Bundesverfassungsgericht Strafrecht Göttingen Mügge, Dr. Pitschel & Partner

Retrial violates the Basic Law – BVerfG overturns § 362 No. 5 StPO

Even murder suspects who have been finally acquitted may not be retried if there are urgent grounds for a conviction based on new facts or evidence.

The Second Senate of the Federal Constitutional Court has upheld the constitutional complaint of Ismet H., who was suspected of murder in 1981 and legally acquitted in 1983 (BVerfG, judgement of 31 October 2023, ref. 2 BvR 900/22).

The decision is largely based on the constitutional prohibitions of multiple convictions and retroactivity.

“No one may be punished more than once for the same offence on the basis of the general criminal laws” – this is the prohibition of multiple prosecution (also known as “ne bis in idem”) in Art. 103 para. 3 of the German Basic Law.

A seemingly succinct sentence, but one that has an overwhelming impact in criminal law practice – just like the prohibition of retroactivity enshrined in Art. 103 para. 3 GG in conjunction with Art. 20 para. 3 GG:

Against the background of these principles, the Federal Constitutional Court declared the provision of Section 362 No. 5 StPO unconstitutional in its judgement of 31 October 2023.

§ Section 362 no. 5 of the Code of Criminal Procedure, which came into force in December 2021, stipulates that a retrial of criminal proceedings concluded by final judgement is permissible if new facts or evidence are brought forward that constitute urgent grounds for convicting the acquitted defendant of murder or certain offences under the International Criminal Code.

The aim of introducing such a ground for retrial was to “establish material justice”. From the legislator’s point of view, it was an “intolerable violation of justice” that ended criminal proceedings could not be reopened, even in the case of the most serious offences, if new incriminating evidence subsequently emerged.

The case of Ismet H., who was suspected of having raped and murdered the then 17-year-old Frederike Möhlmann in 1981, is likely to have contributed significantly to the introduction of Section 362 No. 5 of the Code of Criminal Procedure.

The defendant at the time was finally acquitted by the Stade Regional Court in 1983. In the course of time, the analysis of a DNA trace of Ismet H., which had been secured at the time, provided new evidence pointing to his involvement in the offence.

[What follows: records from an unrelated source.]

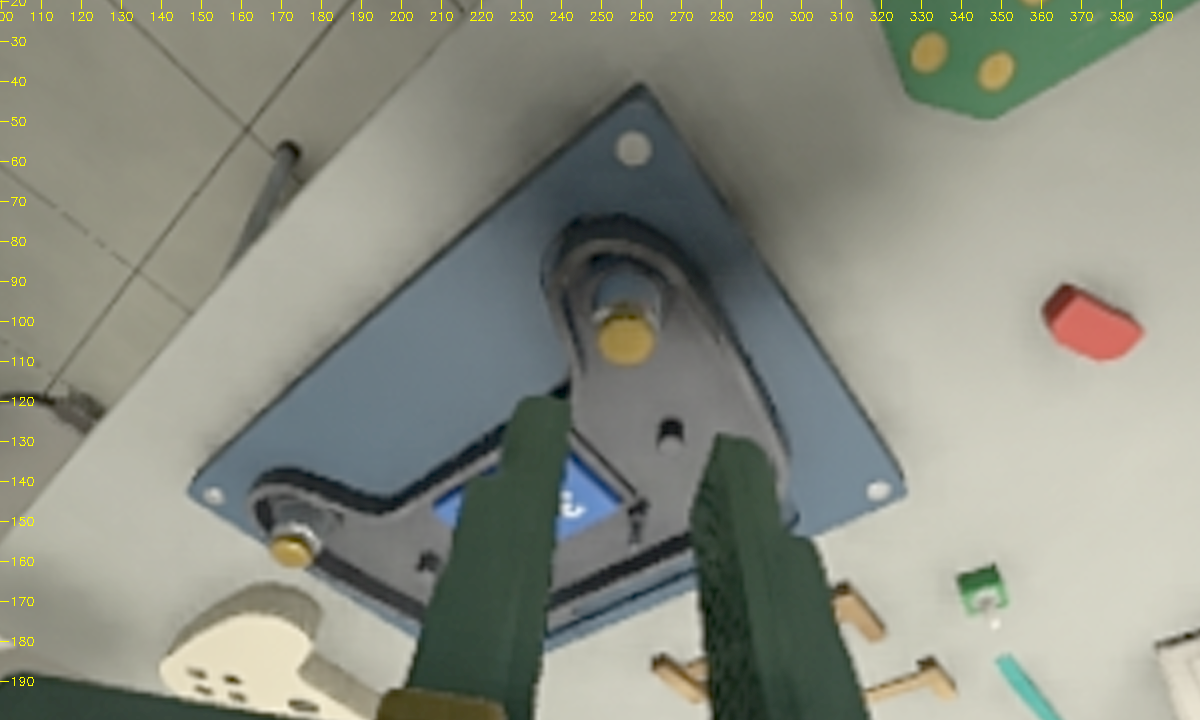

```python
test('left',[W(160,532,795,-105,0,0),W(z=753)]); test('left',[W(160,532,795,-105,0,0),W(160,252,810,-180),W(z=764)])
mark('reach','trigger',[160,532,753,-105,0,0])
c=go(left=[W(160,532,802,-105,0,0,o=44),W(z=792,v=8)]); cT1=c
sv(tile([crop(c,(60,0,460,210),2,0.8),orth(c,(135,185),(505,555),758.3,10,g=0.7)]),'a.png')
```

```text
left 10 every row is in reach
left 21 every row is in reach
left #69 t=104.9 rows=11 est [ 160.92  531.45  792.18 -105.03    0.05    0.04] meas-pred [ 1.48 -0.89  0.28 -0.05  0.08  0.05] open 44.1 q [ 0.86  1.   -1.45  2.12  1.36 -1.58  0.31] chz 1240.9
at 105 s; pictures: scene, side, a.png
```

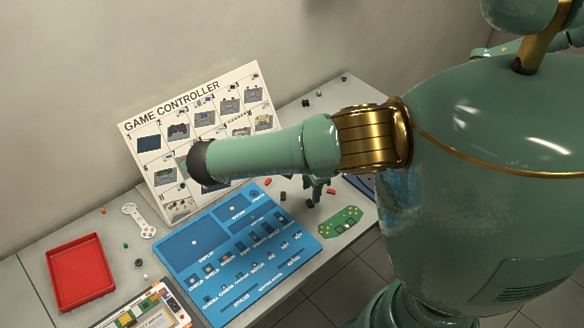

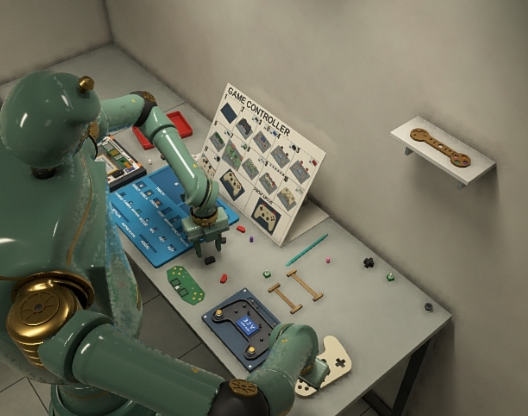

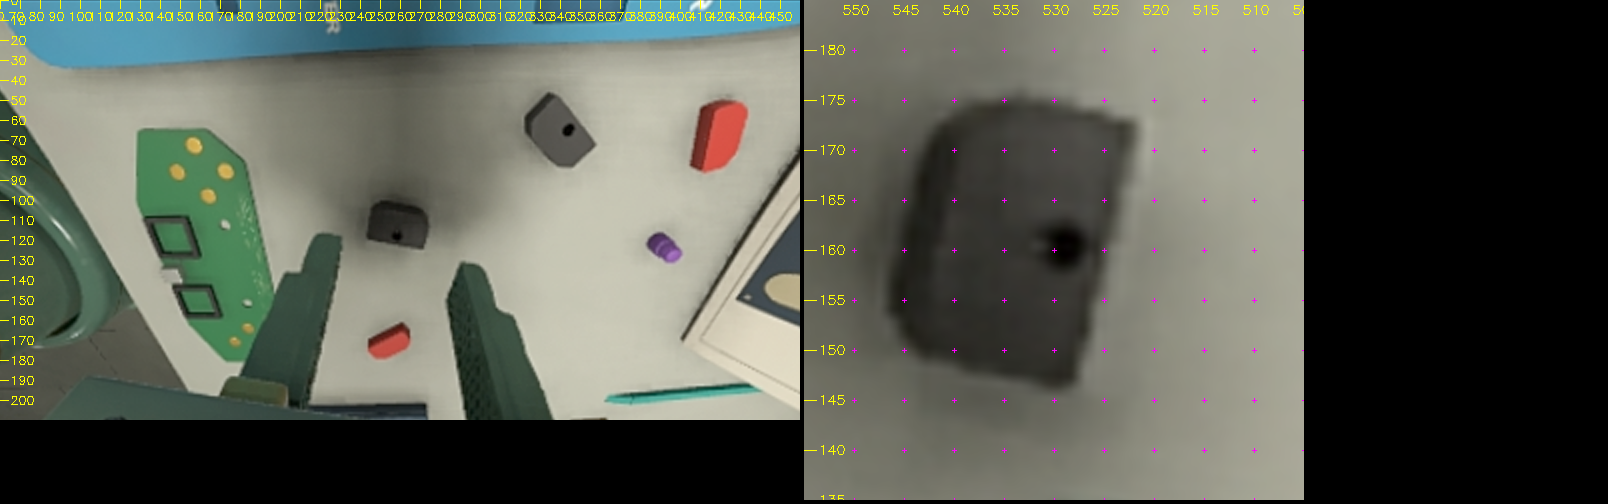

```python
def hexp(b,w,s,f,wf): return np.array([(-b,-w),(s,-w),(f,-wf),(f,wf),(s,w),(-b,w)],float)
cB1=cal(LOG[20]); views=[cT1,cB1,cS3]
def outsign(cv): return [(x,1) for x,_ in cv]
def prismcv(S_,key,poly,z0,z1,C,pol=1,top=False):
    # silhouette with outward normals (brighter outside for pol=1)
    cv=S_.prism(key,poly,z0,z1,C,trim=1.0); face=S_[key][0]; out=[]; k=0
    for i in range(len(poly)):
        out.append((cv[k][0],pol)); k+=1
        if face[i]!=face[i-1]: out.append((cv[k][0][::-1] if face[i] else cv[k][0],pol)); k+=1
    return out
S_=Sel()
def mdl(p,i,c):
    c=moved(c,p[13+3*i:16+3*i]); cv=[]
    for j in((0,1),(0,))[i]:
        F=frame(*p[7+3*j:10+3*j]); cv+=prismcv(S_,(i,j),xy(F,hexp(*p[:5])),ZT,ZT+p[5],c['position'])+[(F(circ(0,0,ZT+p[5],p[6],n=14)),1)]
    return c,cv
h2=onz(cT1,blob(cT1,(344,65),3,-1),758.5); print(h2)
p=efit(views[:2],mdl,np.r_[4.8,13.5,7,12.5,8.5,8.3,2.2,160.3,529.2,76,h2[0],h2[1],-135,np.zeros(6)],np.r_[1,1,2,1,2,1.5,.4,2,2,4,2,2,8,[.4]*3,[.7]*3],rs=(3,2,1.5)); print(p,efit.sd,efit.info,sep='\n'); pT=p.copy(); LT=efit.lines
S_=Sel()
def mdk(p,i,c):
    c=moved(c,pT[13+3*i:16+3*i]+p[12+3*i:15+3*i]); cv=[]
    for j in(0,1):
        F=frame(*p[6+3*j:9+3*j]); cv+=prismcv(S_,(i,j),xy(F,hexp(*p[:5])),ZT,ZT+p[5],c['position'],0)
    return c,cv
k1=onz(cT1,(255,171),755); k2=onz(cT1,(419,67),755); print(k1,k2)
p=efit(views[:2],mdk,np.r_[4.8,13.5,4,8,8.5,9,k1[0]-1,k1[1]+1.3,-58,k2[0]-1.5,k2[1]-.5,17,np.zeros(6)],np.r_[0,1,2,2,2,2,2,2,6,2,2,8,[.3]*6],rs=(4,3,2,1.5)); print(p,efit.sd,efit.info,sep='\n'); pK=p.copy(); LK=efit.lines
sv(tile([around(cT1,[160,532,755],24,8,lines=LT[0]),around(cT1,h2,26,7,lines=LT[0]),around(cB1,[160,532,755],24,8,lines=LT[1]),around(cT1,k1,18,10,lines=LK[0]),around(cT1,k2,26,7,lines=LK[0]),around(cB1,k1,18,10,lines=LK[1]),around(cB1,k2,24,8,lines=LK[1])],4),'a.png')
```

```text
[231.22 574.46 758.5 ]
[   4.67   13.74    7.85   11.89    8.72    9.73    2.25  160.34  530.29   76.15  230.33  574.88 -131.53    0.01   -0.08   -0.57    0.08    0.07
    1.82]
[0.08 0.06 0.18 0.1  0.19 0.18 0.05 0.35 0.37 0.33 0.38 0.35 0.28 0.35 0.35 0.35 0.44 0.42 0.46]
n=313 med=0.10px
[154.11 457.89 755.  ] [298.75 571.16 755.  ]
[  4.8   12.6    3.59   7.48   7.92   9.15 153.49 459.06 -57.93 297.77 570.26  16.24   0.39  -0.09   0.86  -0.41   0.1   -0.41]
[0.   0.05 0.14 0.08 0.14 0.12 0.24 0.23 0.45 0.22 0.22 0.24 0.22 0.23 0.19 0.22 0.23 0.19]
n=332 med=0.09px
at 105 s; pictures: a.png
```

The father of the murder victim subsequently endeavoured to change the right to retrial by means of a petition signed by 180,000 people.

After Section 362 No. 5 of the Code of Criminal Procedure was incorporated into the Code of Criminal Procedure, Ismet H. was detained in 2022 and the proceedings were resumed.

After unsuccessfully appealing against the application for retrial, Ismet H. took his case to the Federal Constitutional Court, where the judges in Karlsruhe ruled in his favour:

§ According to the Federal Constitutional Court, Section 362 No. 5 StPO violates both the prohibition of multiple prosecutions and the prohibition of retroactivity.

Article 103(3) of the Basic Law gives absolute priority to the principle of legal certainty – even over the principle of material justice. This priority could not be relativised by weighing it up against other legal interests of constitutional status.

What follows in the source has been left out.